I asked if David Fisher and Dexter Morgan had stayed with Hall.
“I feel like I’m able to walk away from them, and I think there is some part of us that doesn’t distinguish between reality and ritual. I think they remain part of my lived experience.”
Today, Hall will walk Salamander in nearby Central Park. After that, he will prepare for that evening’s performance of Thom Pain. While Hedwig had elements of monologue, it was “more of a mask with a band protecting you,” said Hall. With Thom Pain, it is all monologue and all on him to deliver. “It’s exhilarating. There is nowhere to turn but back to the house. You can’t get off the ride, even if the ride feels wobbly or gnarly you’re still on it. You’re staying on that wave all the time.”

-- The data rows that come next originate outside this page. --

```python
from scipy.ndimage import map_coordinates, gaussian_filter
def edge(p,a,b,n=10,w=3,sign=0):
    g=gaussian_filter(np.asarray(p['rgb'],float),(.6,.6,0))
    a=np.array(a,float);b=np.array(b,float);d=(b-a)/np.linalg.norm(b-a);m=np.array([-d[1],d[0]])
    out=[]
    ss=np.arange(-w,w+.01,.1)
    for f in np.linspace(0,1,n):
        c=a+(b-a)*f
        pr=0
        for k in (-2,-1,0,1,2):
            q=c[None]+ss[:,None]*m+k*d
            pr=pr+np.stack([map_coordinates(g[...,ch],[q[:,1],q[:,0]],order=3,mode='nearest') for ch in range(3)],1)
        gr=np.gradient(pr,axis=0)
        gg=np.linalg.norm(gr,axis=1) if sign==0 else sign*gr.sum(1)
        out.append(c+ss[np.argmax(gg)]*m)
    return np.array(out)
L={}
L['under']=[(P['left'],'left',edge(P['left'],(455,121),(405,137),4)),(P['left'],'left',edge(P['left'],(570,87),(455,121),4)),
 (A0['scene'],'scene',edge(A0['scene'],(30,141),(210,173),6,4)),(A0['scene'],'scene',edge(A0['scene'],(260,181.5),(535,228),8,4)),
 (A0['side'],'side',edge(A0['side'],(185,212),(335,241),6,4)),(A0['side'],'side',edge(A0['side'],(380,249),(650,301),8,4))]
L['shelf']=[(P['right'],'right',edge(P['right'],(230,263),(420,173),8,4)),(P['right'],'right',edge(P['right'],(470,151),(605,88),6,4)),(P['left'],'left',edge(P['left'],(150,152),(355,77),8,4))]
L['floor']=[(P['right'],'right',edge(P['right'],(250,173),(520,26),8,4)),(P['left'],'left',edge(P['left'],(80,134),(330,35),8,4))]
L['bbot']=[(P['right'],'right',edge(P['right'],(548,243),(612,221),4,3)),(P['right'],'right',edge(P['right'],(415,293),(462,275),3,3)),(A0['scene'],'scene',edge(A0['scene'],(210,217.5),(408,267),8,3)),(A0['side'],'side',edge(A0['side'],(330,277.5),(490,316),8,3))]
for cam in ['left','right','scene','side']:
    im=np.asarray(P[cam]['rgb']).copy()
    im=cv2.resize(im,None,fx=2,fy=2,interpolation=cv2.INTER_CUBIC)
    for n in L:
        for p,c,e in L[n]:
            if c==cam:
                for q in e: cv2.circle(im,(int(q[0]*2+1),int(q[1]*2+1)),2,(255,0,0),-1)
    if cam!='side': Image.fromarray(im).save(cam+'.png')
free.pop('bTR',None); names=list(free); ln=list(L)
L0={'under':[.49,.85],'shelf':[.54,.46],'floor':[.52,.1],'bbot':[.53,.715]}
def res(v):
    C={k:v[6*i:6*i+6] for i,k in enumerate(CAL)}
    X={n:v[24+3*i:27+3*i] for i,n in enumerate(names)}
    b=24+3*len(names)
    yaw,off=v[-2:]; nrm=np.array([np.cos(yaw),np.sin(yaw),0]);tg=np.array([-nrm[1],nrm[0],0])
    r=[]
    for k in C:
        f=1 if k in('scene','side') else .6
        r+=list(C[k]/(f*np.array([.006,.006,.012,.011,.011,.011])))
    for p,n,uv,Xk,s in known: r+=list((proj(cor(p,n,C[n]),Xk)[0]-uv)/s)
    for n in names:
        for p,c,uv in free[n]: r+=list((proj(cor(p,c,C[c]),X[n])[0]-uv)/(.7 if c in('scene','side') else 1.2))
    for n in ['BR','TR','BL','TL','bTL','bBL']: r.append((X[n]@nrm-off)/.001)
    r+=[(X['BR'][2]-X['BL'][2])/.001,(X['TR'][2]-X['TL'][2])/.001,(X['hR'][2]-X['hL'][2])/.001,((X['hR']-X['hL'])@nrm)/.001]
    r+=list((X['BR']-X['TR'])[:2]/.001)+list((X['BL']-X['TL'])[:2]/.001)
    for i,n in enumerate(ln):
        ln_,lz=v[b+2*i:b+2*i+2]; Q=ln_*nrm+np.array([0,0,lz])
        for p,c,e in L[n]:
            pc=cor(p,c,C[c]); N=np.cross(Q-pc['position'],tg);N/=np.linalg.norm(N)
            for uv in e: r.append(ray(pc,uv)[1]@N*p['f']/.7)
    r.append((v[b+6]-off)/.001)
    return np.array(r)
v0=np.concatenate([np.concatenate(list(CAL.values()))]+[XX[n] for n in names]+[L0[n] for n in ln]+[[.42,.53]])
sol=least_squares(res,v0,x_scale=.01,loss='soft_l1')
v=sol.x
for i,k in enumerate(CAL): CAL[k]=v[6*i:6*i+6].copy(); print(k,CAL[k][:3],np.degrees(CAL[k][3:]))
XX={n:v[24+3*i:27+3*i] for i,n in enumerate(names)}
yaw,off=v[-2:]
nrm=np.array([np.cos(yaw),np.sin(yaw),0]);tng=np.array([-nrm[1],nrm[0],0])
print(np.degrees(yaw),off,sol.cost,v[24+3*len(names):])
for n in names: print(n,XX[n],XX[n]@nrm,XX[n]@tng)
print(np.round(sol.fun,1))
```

It’s so intimate and intense the audience matters every night: what they laugh at or vocally respond to. On the first night a woman replied to one of Pain’s questions “very eagerly as if it was her assignment. That was great. I loved it. I just hope the quality of the silence remains.”
It is the quality of their silences—charged, pained, tentative, shocked; less what they say and what we imagine rumbling inside their unquiet minds—that distinguishes Hall’s most memorable characters. As well as all that death.
Rest assured that the smiling Hall wasn’t worrying about mortality when we said farewell. “I’m going to buy some dog food,” he announced.
Thom Pain (based on nothing) is at Signature Theatre, New York City, through Dec. 2.